Greater Harrisburg's Community Magazine

Happiness Is a Warm Bun: Meaty, gooey delights at The Cheesesteak Guy.

Josh Longo’s future was written on a napkin.

One day, he scribbled the word “cheesesteak” on a cocktail napkin, and when he came home from work that night, his fiancée Keri Little saw the note. She grew suspicious.

“What are you up to?” she asked him.

Longo admitted that, indeed, he had an idea. He knew that the owner of The Harrisburger was closing his hamburger stand in the Broad Street Market, and he wanted to do something with the space. Cheesesteaks seemed like a natural choice.

Just a few months later, The Cheesesteak Guy opened in the back of the market’s stone building. Since July, co-owners Longo, a former manager at Zeroday Brewing Co., and Little, a Florida transplant, have been filling a niche by churning out the legendary sandwich to market patrons and passersby alike. They average about 100 cheesesteaks a day on market days.

Perhaps this quick success should come as no surprise, as Pennsylvania is practically synonymous with the word, “cheesesteak.”

According to Philadelphia’s official tourist site, the sandwich was invented in the 1930s by hot dog vendor Pat Olivieri in South Philadelphia. Olivieri was grilling beef from the butcher and placed it on an Italian roll. A passing cab driver caught a whiff and asked for the “steak sandwich.”

The rest, as they say, is history.

Longo’s personal history also indicates that he made the right choice to enter the cheesesteak biz.

His aunt, Stephanie Stence, owns Premier Caterers in Camp Hill. His uncle, Donny Brown, owns Black ‘n Bleu in Mechanicsburg and formerly owned the Firehouse Restaurant in downtown Harrisburg.
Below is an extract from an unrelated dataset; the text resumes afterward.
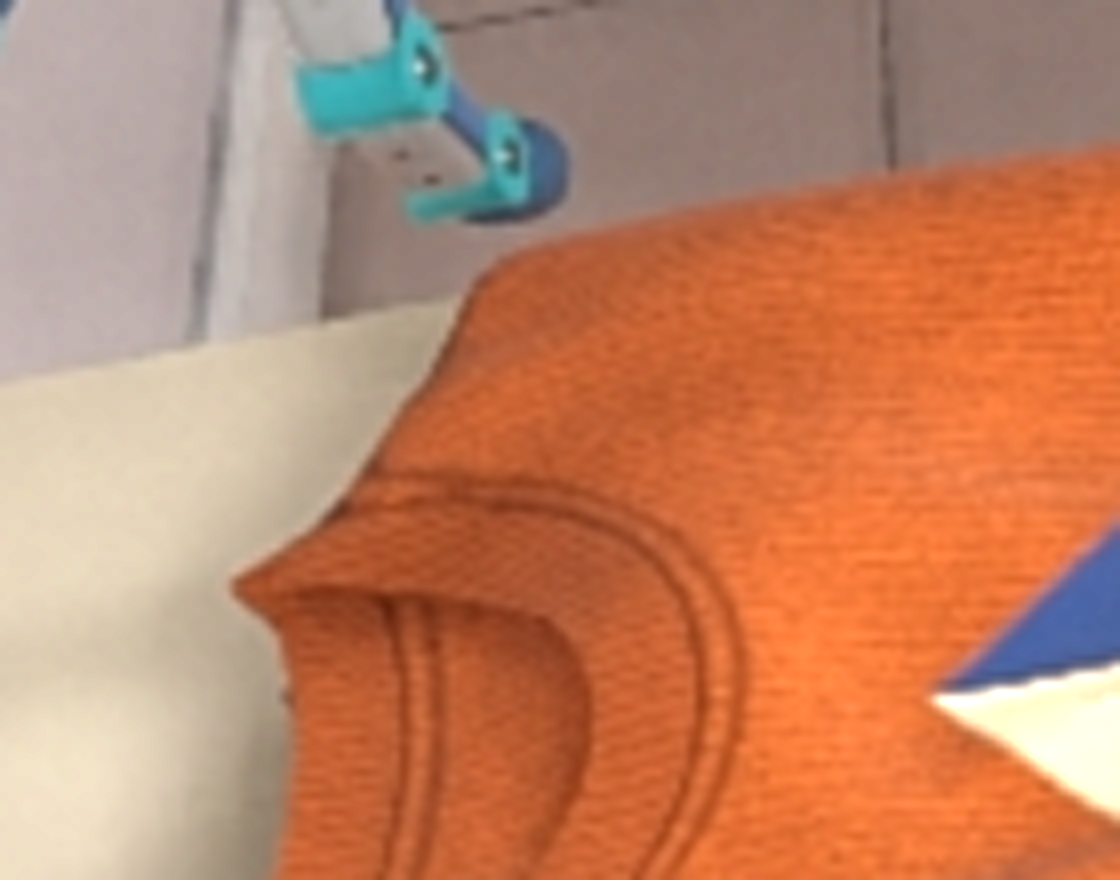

Longo and Little took advantage of the family’s institutional knowledge. They went to his aunt for advice before starting the business. They also credit Broad Street Market Manager Beth Taylor for supporting them as they worked through the process of getting up and running.
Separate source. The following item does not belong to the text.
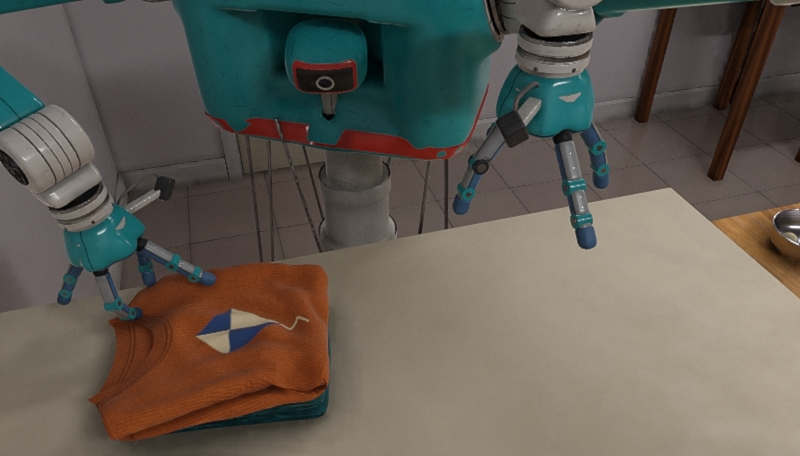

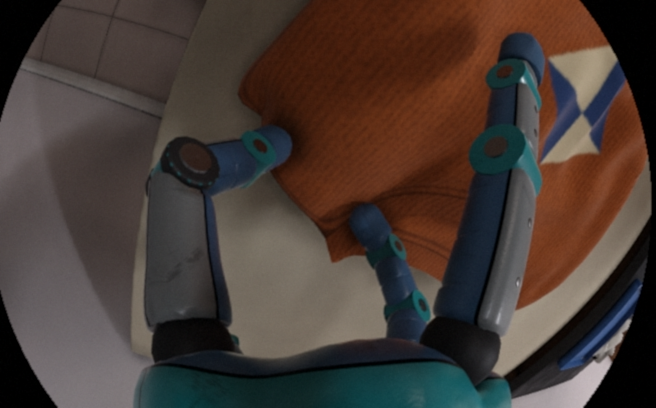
Since Longo had also worked at Zeroday’s Outpost in the market, just a few feet from the new stand, he was intimately familiar with the location and its potential.
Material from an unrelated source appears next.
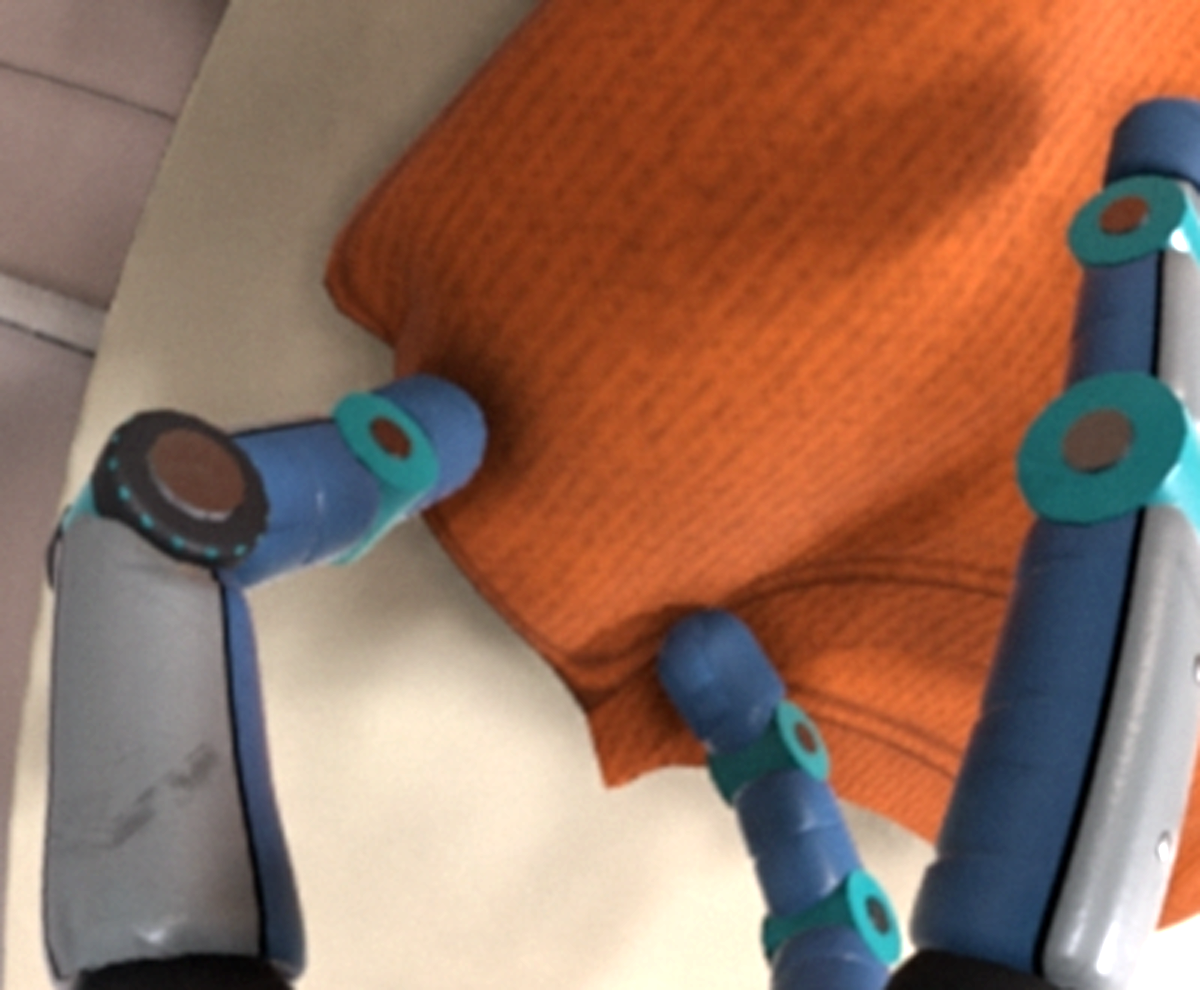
“I was eager to make cheesesteaks that are authentic, without cutting corners,” he said.

The only corners that Longo and Little cut are the ones on the ends of the rolls they use for sandwiches, which makes them the perfect size. The owners tried out quite a few breads and dimensions before settling on Glassboro, N.J.-based Liscio’s Bakery, whose slogan is, fittingly, “It Starts with the Bread.” Liscio’s is a cheesesteak fan favorite. So, Longo and Little have the bread delivered to their house between 4 a.m. and 5 a.m. weekly.

“We had a visitor from south Jersey come to the stand one day, and she gave me her name and number and said, ‘If you ever have rolls left over at the end of the day, can I buy them from you?’” Little said.

But there has been nothing to spare, not even the cut corners. Longo and Little donate those to fellow Broad Street vendors Raising the Bar bakery, which uses them for their bread pudding, and to Hummer’s Meats, which puts them in their meatloaf.

Beyond the bread, Longo and Little emphasize the freshness of all the ingredients they use in their sandwiches.

They get to their stand at 6:45 a.m. every workday to hand-slice all of the ingredients, including mushrooms, onions and peppers. The shaved, choice ribeye is purchased from Warrington Farms in Dillsburg and broken down by hand. Their cheesesteaks also feature the ever-famous Cheez Whiz. But, to give it a creamier consistency, they add some sour cream. If patrons prefer another option, The Cheesesteak Guy also offers provolone, American, cheddar and pepper jack cheeses.

For those craving something other than a cheesesteak, Longo and Little make hamburgers with meat from Hummer’s. It’s another popular choice, as they sell about 25 burgers a day. They also serve breakfast sandwiches, grilled cheeses and BLTs.

“Midtown sucks you in,” said Longo, reflecting on the jump to start and own a business in the popular, historic Harrisburg neighborhood. “You see the same people, and it’s great. It’s the only place we like to hang out.”

Then Little added: “It feels good to be your own boss.”